2023 year-end chart performance for "Superhero (Heroes & Villains)"
| Chart (2023) | Position |
|---|---|
| Canada (Canadian Hot 100) | 42 |
| Global 200 (Billboard) | 80 |
| US Billboard Hot 100 | 38 |
| US Hot R&B/Hip-Hop Songs (Billboard) | 14 |
| US Rhythmic (Billboard) | 29 |

==Certifications==

Certifications for "Superhero (Heroes & Villains)"

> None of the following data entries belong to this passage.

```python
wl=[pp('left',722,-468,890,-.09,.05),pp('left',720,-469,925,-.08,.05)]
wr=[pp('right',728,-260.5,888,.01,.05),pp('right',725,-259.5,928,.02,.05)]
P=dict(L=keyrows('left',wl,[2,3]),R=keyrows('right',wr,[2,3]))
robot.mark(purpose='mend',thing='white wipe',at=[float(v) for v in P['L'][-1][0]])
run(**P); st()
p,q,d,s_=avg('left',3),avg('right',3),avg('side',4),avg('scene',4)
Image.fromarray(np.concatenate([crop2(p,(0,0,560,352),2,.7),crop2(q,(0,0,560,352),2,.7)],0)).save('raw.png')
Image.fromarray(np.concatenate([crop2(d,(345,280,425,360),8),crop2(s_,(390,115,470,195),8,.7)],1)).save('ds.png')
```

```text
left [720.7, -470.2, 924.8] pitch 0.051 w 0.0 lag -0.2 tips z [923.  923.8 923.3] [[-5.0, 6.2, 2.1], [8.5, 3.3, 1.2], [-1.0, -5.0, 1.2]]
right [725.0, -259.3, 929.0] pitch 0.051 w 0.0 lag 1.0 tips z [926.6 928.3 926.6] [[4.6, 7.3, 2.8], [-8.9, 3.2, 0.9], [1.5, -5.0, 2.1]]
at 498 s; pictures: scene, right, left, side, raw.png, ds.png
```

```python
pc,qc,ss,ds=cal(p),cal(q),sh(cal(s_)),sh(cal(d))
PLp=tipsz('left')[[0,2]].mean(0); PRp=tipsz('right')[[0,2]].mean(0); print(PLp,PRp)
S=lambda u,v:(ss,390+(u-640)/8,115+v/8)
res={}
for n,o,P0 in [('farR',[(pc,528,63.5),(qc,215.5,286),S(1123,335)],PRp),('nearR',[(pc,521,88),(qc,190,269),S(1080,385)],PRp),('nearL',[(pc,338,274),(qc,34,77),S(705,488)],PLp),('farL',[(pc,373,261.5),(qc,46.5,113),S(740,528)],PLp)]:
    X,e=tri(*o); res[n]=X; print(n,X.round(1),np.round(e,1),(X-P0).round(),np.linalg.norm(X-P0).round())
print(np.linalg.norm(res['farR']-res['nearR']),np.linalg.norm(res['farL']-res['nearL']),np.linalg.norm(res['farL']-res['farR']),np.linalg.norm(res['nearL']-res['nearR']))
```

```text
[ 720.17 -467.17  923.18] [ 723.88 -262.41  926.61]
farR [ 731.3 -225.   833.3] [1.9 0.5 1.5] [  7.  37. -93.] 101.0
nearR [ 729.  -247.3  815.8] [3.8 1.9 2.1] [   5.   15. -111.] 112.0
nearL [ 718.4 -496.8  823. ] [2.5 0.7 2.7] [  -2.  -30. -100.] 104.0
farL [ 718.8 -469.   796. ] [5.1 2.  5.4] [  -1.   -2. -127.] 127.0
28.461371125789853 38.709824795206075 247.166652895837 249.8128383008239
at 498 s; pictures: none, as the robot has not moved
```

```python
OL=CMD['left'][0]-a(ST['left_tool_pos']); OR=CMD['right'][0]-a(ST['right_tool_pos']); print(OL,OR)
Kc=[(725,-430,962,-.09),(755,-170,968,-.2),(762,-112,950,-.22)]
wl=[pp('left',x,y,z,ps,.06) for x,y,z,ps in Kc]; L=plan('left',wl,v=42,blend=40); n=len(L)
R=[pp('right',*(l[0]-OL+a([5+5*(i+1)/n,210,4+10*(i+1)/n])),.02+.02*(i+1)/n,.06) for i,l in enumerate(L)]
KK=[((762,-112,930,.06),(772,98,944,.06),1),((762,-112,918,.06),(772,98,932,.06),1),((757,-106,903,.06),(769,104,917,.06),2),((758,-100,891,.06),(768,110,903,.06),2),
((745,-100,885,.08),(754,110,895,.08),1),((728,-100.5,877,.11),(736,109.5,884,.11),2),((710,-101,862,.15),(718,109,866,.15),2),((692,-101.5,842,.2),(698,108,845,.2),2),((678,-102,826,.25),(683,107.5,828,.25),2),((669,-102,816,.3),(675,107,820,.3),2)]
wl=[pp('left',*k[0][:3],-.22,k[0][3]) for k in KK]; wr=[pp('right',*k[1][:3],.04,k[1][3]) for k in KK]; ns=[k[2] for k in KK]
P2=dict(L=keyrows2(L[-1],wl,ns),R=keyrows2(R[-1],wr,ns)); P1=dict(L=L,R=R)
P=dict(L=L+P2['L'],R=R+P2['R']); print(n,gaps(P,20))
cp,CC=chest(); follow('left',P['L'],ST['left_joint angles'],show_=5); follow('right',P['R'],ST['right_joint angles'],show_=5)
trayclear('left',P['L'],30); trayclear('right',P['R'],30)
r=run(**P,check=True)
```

| Region | Certification | Certified units/sales |
| Australia (ARIA) | 3× Platinum | 210,000^{‡} |
| Brazil (Pro-Música Brasil) | 2× Platinum | 80,000^{‡} |
| Canada (Music Canada) | 2× Platinum | 160,000^{‡} |
| Denmark (IFPI Danmark) | Gold | 45,000^{‡} |
| France (SNEP) | Gold | 100,000^{‡} |
| Italy (FIMI) | Gold | 50,000^{‡} |
| New Zealand (RMNZ) | Platinum | 30,000^{‡} |
| Poland (ZPAV) | Platinum | 50,000^{‡} |
| Portugal (AFP) | Gold | 5,000^{‡} |
| Spain (Promusicae) | Gold | 30,000^{‡} |
| United Kingdom (BPI) | Gold | 400,000^{‡} |
| United States (RIAA) | 4× Platinum | 4,000,000^{‡} |
Streaming
| Greece (IFPI Greece) | Platinum | 2,000,000^{†} |
^{‡} Sales+streaming figures based on certification alone. ^{†} Streaming-only figures based on certification alone.